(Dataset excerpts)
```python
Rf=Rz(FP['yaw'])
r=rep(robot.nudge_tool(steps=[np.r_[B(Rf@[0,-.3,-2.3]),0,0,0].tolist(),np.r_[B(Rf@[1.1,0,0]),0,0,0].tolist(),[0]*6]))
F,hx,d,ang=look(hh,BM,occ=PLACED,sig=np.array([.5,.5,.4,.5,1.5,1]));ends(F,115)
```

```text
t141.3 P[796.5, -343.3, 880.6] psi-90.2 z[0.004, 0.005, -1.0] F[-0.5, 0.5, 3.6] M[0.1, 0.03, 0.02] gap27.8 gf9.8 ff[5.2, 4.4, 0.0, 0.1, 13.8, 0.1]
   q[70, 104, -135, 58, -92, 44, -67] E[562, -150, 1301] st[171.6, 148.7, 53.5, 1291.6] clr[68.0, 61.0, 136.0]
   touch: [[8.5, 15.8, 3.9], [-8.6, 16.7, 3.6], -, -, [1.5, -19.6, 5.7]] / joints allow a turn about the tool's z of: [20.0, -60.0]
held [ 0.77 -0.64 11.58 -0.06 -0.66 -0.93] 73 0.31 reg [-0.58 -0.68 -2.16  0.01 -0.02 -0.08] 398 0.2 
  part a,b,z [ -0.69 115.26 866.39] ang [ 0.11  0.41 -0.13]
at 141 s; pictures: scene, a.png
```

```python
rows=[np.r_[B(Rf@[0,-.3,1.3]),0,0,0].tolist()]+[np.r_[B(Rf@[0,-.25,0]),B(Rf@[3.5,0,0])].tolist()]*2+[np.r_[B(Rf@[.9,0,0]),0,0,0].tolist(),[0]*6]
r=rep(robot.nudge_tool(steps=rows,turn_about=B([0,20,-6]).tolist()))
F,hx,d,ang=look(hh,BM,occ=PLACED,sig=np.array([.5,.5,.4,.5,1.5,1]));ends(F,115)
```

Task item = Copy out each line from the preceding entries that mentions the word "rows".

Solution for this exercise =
rows=[np.r_[B(Rf@[0,-.3,1.3]),0,0,0].tolist()]+[np.r_[B(Rf@[0,-.25,0]),B(Rf@[3.5,0,0])].tolist()]*2+[np.r_[B(Rf@[.9,0,0]),0,0,0].tolist(),[0]*6]
r=rep(robot.nudge_tool(steps=rows,turn_about=B([0,20,-6]).tolist()))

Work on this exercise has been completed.